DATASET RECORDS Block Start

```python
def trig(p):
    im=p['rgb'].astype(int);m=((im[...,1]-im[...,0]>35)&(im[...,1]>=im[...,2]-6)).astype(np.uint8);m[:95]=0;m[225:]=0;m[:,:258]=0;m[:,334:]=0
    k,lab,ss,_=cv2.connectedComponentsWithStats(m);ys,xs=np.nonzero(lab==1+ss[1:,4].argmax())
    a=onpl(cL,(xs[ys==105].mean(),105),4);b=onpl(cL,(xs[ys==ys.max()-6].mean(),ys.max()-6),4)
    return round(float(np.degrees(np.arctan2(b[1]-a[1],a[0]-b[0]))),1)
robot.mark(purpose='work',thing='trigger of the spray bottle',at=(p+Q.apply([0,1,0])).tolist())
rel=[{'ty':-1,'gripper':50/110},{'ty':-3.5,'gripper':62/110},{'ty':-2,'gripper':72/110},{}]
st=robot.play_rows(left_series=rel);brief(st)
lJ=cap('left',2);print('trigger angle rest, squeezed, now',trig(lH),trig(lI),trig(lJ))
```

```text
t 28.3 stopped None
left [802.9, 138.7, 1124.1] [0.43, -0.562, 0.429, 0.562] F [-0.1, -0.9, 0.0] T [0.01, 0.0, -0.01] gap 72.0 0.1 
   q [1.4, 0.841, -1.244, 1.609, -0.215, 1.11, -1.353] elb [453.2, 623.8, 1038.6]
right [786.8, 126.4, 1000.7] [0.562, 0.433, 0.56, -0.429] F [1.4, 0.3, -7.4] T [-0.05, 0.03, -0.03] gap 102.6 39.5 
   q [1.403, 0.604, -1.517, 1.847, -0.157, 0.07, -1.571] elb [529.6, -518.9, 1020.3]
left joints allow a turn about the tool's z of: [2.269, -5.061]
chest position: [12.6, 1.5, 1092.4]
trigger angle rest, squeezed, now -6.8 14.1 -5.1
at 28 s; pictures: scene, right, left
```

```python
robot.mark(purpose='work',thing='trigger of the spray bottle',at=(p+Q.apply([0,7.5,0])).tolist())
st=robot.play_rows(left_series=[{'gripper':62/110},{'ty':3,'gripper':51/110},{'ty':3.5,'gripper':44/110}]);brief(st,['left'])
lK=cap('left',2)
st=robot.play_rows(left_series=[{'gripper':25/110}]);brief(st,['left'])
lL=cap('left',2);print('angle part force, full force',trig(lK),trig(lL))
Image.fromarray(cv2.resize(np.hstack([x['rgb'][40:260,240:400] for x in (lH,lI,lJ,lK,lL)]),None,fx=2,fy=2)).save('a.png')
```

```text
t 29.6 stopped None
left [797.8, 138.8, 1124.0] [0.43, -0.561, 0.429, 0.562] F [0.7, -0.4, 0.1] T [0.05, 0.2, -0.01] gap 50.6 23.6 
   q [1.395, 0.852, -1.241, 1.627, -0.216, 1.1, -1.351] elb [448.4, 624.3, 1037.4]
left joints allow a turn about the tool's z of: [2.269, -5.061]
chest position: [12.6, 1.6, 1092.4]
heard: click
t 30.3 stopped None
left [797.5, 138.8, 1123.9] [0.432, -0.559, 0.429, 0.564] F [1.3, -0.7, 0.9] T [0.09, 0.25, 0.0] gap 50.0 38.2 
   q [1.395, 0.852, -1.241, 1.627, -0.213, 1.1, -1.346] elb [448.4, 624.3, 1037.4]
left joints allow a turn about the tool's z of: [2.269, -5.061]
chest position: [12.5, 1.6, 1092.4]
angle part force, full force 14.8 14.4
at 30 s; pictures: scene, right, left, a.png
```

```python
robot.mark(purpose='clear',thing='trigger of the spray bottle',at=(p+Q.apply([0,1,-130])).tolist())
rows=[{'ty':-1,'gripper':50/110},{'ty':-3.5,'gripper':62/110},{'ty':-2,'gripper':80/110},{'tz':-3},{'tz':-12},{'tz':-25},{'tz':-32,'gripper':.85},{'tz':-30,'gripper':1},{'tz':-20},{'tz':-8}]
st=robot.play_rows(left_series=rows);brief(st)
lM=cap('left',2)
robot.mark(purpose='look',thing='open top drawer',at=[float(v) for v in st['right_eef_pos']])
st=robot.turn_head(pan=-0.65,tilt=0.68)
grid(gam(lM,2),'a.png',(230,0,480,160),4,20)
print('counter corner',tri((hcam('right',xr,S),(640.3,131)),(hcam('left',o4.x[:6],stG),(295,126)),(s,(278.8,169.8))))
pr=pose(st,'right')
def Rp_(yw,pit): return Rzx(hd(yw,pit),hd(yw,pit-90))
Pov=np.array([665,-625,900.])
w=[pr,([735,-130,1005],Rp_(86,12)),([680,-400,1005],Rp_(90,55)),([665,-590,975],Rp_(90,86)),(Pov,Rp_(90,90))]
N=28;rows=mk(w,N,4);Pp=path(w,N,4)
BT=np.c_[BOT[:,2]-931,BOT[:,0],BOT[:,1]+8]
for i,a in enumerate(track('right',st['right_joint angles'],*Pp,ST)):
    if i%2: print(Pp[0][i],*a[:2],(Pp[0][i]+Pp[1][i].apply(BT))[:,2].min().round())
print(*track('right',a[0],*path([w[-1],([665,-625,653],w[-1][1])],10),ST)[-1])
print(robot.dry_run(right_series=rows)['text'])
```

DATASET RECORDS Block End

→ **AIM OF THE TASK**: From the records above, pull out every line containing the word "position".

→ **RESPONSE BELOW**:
chest position: [12.6, 1.5, 1092.4]
chest position: [12.6, 1.6, 1092.4]
chest position: [12.5, 1.6, 1092.4]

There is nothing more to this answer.